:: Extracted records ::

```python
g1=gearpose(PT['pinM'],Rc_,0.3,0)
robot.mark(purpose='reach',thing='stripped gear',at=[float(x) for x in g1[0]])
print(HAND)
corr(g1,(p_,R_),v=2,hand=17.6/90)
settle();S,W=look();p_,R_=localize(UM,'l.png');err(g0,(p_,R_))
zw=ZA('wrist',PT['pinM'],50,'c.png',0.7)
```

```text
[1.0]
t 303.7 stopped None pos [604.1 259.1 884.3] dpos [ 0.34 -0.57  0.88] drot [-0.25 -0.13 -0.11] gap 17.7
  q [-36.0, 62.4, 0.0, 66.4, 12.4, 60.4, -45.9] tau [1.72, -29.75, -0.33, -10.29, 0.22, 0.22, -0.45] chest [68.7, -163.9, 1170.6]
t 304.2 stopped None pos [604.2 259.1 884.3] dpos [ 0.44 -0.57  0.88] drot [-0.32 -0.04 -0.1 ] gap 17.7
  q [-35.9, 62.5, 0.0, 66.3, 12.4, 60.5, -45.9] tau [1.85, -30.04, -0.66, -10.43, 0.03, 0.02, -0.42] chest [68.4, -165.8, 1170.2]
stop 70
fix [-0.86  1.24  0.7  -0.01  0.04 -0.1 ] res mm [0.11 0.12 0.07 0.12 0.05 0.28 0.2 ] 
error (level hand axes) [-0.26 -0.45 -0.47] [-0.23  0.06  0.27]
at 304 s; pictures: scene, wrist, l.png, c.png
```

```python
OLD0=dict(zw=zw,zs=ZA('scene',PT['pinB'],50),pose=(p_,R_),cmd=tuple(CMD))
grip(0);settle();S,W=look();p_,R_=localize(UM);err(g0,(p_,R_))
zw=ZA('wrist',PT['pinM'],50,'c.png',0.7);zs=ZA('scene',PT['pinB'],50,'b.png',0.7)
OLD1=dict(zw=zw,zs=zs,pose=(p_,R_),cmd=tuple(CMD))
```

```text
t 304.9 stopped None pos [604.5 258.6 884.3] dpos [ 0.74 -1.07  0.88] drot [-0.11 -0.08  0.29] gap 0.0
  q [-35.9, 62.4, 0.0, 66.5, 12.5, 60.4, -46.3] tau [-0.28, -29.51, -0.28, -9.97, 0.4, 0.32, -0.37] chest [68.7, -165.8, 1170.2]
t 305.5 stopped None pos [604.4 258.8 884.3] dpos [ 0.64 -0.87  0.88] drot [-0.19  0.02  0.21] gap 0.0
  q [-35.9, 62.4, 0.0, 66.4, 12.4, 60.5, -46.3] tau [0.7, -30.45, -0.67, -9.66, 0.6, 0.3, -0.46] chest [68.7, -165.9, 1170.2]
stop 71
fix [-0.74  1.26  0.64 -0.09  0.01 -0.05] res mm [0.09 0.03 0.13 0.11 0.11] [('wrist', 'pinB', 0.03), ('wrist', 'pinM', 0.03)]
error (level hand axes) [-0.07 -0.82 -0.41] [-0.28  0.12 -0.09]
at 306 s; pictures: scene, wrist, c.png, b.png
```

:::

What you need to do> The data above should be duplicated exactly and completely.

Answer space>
```python
g1=gearpose(PT['pinM'],Rc_,0.3,0)
robot.mark(purpose='reach',thing='stripped gear',at=[float(x) for x in g1[0]])
print(HAND)
corr(g1,(p_,R_),v=2,hand=17.6/90)
settle();S,W=look();p_,R_=localize(UM,'l.png');err(g0,(p_,R_))
zw=ZA('wrist',PT['pinM'],50,'c.png',0.7)
```

```text
[1.0]
t 303.7 stopped None pos [604.1 259.1 884.3] dpos [ 0.34 -0.57  0.88] drot [-0.25 -0.13 -0.11] gap 17.7
  q [-36.0, 62.4, 0.0, 66.4, 12.4, 60.4, -45.9] tau [1.72, -29.75, -0.33, -10.29, 0.22, 0.22, -0.45] chest [68.7, -163.9, 1170.6]
t 304.2 stopped None pos [604.2 259.1 884.3] dpos [ 0.44 -0.57  0.88] drot [-0.32 -0.04 -0.1 ] gap 17.7
  q [-35.9, 62.5, 0.0, 66.3, 12.4, 60.5, -45.9] tau [1.85, -30.04, -0.66, -10.43, 0.03, 0.02, -0.42] chest [68.4, -165.8, 1170.2]
stop 70
fix [-0.86  1.24  0.7  -0.01  0.04 -0.1 ] res mm [0.11 0.12 0.07 0.12 0.05 0.28 0.2 ] 
error (level hand axes) [-0.26 -0.45 -0.47] [-0.23  0.06  0.27]
at 304 s; pictures: scene, wrist, l.png, c.png
```

```python
OLD0=dict(zw=zw,zs=ZA('scene',PT['pinB'],50),pose=(p_,R_),cmd=tuple(CMD))
grip(0);settle();S,W=look();p_,R_=localize(UM);err(g0,(p_,R_))
zw=ZA('wrist',PT['pinM'],50,'c.png',0.7);zs=ZA('scene',PT['pinB'],50,'b.png',0.7)
OLD1=dict(zw=zw,zs=zs,pose=(p_,R_),cmd=tuple(CMD))
```

```text
t 304.9 stopped None pos [604.5 258.6 884.3] dpos [ 0.74 -1.07  0.88] drot [-0.11 -0.08  0.29] gap 0.0
  q [-35.9, 62.4, 0.0, 66.5, 12.5, 60.4, -46.3] tau [-0.28, -29.51, -0.28, -9.97, 0.4, 0.32, -0.37] chest [68.7, -165.8, 1170.2]
t 305.5 stopped None pos [604.4 258.8 884.3] dpos [ 0.64 -0.87  0.88] drot [-0.19  0.02  0.21] gap 0.0
  q [-35.9, 62.4, 0.0, 66.4, 12.4, 60.5, -46.3] tau [0.7, -30.45, -0.67, -9.66, 0.6, 0.3, -0.46] chest [68.7, -165.9, 1170.2]
stop 71
fix [-0.74  1.26  0.64 -0.09  0.01 -0.05] res mm [0.09 0.03 0.13 0.11 0.11] [('wrist', 'pinB', 0.03), ('wrist', 'pinM', 0.03)]
error (level hand axes) [-0.07 -0.82 -0.41] [-0.28  0.12 -0.09]
at 306 s; pictures: scene, wrist, c.png, b.png
```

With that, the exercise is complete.